A emergência sanitária levou o Ministério da Saúde a instalar uma Sala de Situação para monitorar casos de intoxicação. O governo estruturou um estoque estratégico de ampolas de etanol farmacêutico em hospitais universitários, acionou a Rede Nacional de Laboratórios de Vigilância Sanitária para reforçar diagnósticos e pediu apoio da Organização Pan-Americana da Saúde para o fornecimento do antídoto fomepizol.
Ao mesmo tempo, intensificaram-se campanhas de alerta à população, com orientações para verificar a procedência das bebidas, desconfiar de preços muito baixos e evitar o consumo de produtos sem rótulo ou de origem desconhecida.
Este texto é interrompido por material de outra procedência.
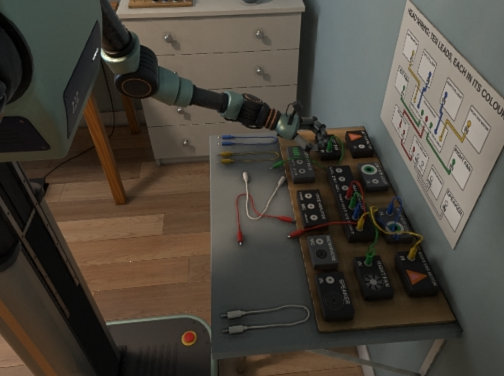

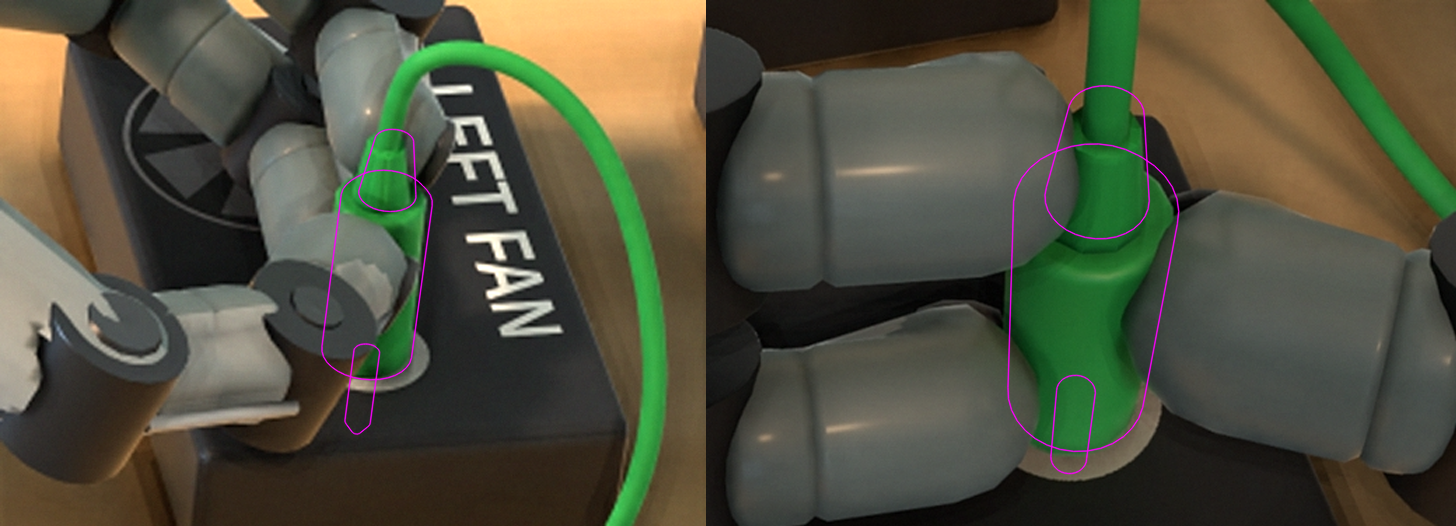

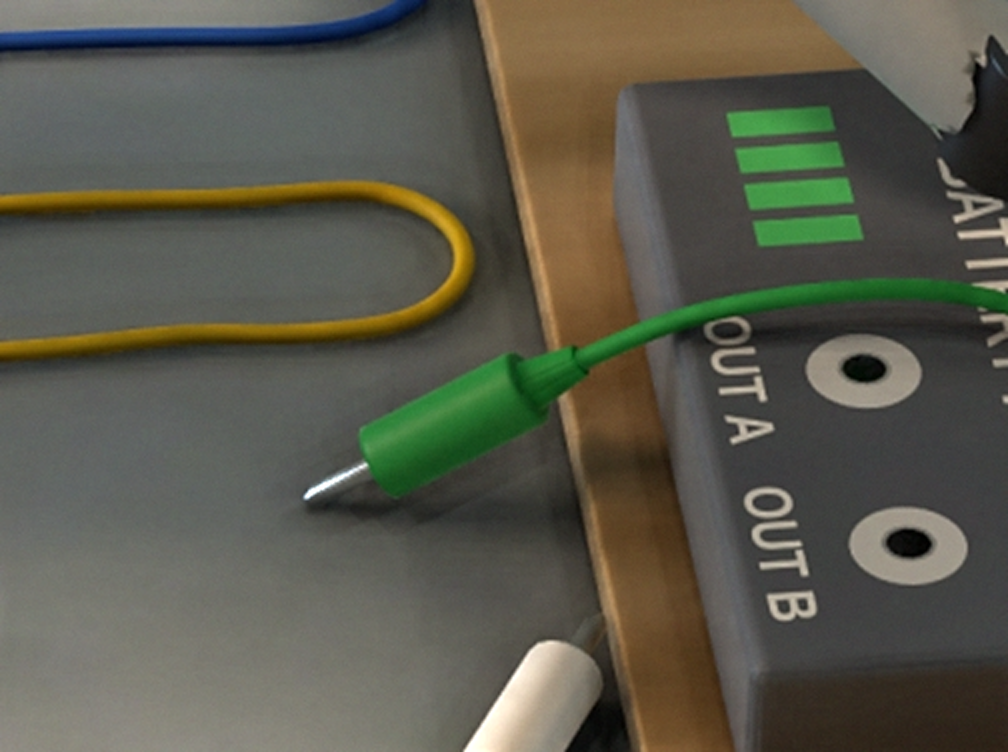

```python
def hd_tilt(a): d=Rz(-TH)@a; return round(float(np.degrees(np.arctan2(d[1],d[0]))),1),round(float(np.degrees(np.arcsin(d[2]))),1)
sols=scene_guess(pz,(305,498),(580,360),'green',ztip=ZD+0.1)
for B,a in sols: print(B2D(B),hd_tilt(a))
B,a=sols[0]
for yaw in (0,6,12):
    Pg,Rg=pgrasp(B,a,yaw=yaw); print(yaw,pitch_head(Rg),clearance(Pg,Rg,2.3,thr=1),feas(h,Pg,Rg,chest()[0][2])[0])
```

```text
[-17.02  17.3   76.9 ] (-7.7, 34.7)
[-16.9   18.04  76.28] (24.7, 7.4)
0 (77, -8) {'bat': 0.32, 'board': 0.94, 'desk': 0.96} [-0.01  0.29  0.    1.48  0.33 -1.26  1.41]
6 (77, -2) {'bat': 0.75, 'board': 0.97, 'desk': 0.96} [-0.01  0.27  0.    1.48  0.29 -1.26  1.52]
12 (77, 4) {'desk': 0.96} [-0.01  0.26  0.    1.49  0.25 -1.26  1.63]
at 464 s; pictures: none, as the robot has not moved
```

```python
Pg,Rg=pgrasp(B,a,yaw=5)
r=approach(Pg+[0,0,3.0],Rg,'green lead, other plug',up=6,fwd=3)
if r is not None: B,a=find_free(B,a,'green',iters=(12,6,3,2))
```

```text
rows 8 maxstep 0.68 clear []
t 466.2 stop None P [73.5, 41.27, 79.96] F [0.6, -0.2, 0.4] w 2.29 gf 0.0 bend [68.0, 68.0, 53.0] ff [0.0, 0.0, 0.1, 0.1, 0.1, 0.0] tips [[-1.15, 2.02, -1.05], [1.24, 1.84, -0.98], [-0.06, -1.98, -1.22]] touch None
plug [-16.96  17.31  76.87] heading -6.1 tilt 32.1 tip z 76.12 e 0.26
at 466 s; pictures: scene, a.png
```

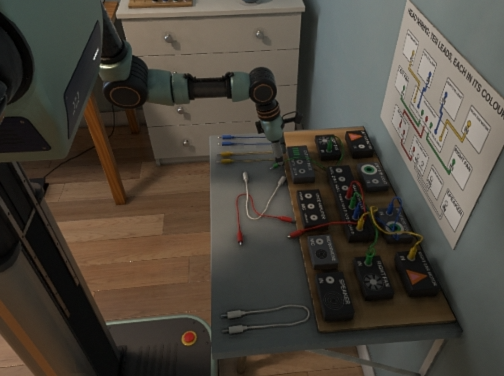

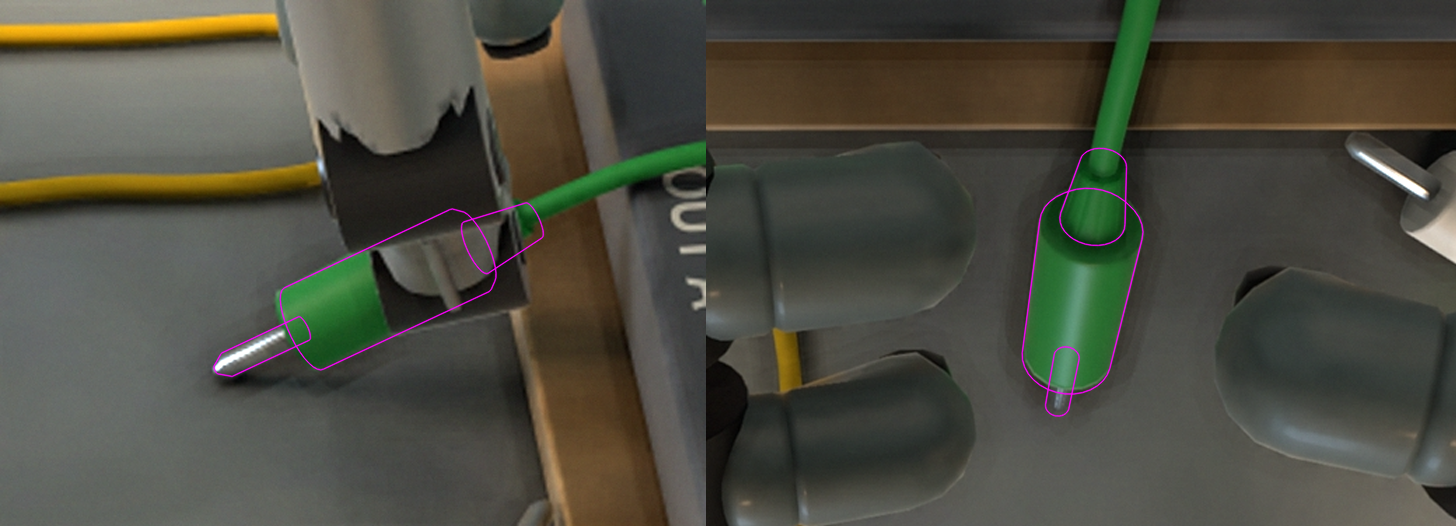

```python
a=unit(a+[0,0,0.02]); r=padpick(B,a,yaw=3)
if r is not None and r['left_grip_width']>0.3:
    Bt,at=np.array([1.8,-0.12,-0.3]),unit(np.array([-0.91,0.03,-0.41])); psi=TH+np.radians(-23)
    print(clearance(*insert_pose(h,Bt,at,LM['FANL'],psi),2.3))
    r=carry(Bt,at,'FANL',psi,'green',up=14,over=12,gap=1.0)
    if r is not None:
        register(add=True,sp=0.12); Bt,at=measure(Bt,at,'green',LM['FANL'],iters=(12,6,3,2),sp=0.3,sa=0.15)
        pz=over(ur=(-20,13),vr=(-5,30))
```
Essa resposta articulada é fundamental, mas também expõe um ponto cego: enquanto discutimos tratamentos e notificações, pouco se fala sobre como as garrafas vazias, em circulação irregular, alimentam o próprio mercado que gera as intoxicações.
Catadores e até funcionários de estabelecimentos chegam a revender garrafas originais para falsificadores, que as enchem com líquidos adulterados, muitas vezes à base de metanol. Em plataformas digitais, não é difícil encontrar lotes de garrafas vazias à venda.
Essa realidade é agravada pela ausência de uma logística reversa robusta no canal de bares, restaurantes e hotéis. Enquanto embalagens de cerveja retornáveis seguem fluxos relativamente organizados, os destilados, em especial aqueles de maior valor agregado, circulam sem comprovação de destinação final. Na prática, a garrafa, um dos símbolos da economia circular, se converte em vetor de risco quando não há rastreabilidade.
É importante deixar claro que não se trata, de forma alguma, de criminalizar o trabalho dos catadores ou das cooperativas de reciclagem, que desempenham papel essencial na cadeia da circularidade. O problema está na falta de regras claras e mecanismos de controle, que permitem que embalagens autênticas se tornem matéria-prima para o mercado ilegal.
Se olharmos para a economia circular como parte da resposta à crise, a formulação de medidas específicas para reduzir a reutilização criminosa de garrafas poderia avançar em quatro frentes principais, que dialogam diretamente com a agenda de integridade de mercado.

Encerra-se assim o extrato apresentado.